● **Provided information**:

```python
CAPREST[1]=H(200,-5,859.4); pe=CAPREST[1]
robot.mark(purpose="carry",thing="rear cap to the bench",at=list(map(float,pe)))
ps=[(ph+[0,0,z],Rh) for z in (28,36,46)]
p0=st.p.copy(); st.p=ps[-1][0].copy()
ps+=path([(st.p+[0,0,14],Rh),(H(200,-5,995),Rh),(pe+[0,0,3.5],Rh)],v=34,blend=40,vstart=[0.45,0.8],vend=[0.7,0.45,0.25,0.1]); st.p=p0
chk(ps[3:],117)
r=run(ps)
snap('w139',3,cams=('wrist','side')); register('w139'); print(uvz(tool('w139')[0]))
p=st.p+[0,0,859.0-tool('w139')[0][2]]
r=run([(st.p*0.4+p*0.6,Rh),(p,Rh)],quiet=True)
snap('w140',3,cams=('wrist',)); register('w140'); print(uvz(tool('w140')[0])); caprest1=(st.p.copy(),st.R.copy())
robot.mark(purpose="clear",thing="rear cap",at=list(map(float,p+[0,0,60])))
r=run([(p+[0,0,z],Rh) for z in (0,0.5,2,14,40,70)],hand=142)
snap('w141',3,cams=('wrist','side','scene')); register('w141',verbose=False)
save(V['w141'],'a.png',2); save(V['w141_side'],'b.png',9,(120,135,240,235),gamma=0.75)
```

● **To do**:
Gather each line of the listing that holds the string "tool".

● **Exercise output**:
snap('w139',3,cams=('wrist','side')); register('w139'); print(uvz(tool('w139')[0]))
p=st.p+[0,0,859.0-tool('w139')[0][2]]
snap('w140',3,cams=('wrist',)); register('w140'); print(uvz(tool('w140')[0])); caprest1=(st.p.copy(),st.R.copy())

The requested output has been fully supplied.